Casey started out class by proving this to us. Take a triangle with sides 1, 1, and √2 (by pythagorean theorem). The hypotenuse is √2, so if you were to drive a car along that length, you would go for √2. But if you decided to go in a criss-cross manner, starting at the top corner of the triangle, going down .5 units, then traveling over .5 to touch the hypotenuse, then down .5 units, then over (touching the bottom of the triangle) .5 units again to get to the final destination of the bottom corner of the triangle.

Drawing this would be way more beneficial, but blogs suck at that feature, so just go with it. Adding up all the .5 distances, you go for 2 units to get to the same point as you would have if you had just driven on the hypotenuse. Do it again with more turns, and only going .25 before each turn, it’s a more confusing route, but you still go for 2 units. When you take the limit of these lengths as the number of turns you make approaches infinity, you get 2.

BUT, when you look at the line that starts approaching, it’s √2. Therefore, √2 = 2, making 4 = 2.

 When you think about it, if you’re taking a limit, there will always be really small triangles with all of their hypotenuses touching that larger hypotenuse of √2. If you find the hypotenuse of each of the .5 triangles, each one has a √2/2 hypotenuse, which, multiplied by two, equals √2. When you find the hypotenuse of a triangle with 1/4 side lengths, the hypotenuse is √2/4, and four of those hypotenuses equals: √2.

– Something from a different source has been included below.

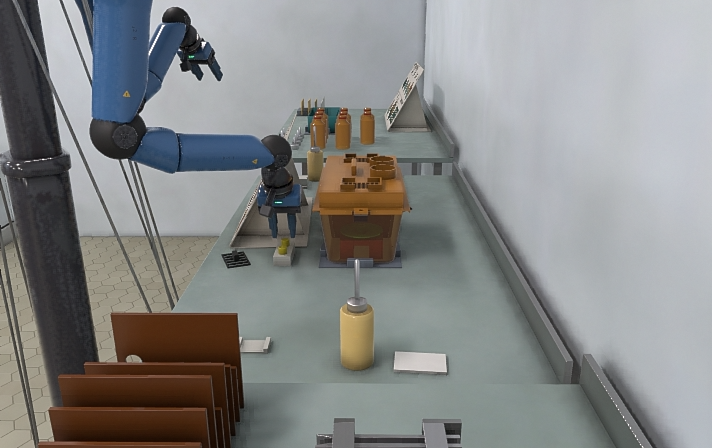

I think that’s starting to put a hole in Casey’s argument that 2 = 4. The limit of the drunken turning path may be two, but that drunken path’s hypotenuse sum will always equal √2.

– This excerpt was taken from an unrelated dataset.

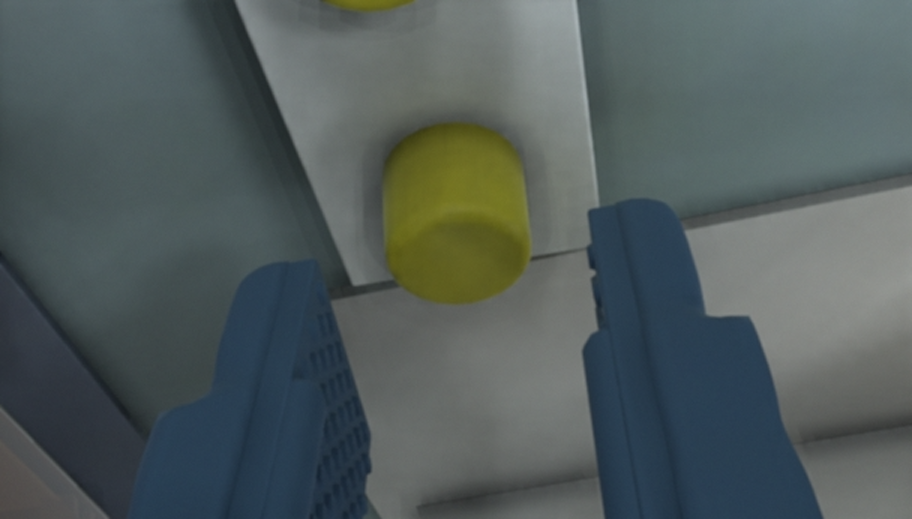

When sets are different sizes.

We started on a worksheet in class today, and working over the first problem, I figured something out. If the domain is smaller than the codomain, out of the many possible functions between the two sets, none of them will be onto, because you will always have elements from the codomain left over (at least if you want that equation to pass the horizontal line test). If the domain is larger than the codomain, out of all the possible functions between the two sets, none of them will be one-to-one, because each input must go to some output, forcing inputs to double, tripe, or more-up on outputs.

So boom, that’s my conjecture.

Happy Monday!

FOM Book: 3.2 (Functions)

This section is really confusing to me, because it’s taking a subject I thought I pretty much knew most things about, and turned it on it’s head. So feel free to pull any examples or definitions I explain wrong apart so I actually know what I’m saying. Here we go.

Defining Functions the FOMy Way

Functions are basically input-output machines when you think about it. You stick some number, symbol, or otherwise into an f(x), and something else (or the same thing) pops out. In FOMy speak, we have to introduce some other features. That is, the set A and set B. We’re using these two sets as destinations to start from (A) and a place to end up (B). Since we can think of these outputs and inputs as ordered pairs (the first number/thing/symbol in the pair being what you put in, and the second number/symbol/thing in the pair being what you get out), it’ll be helpful to think of these ordered inputs/outputs of a Cartesian Product of our destinations. It makes sense. Cartesian products basically takes every possibility from ordering A before B (order is important in function and Cartesian products), which is what happens to a function too! 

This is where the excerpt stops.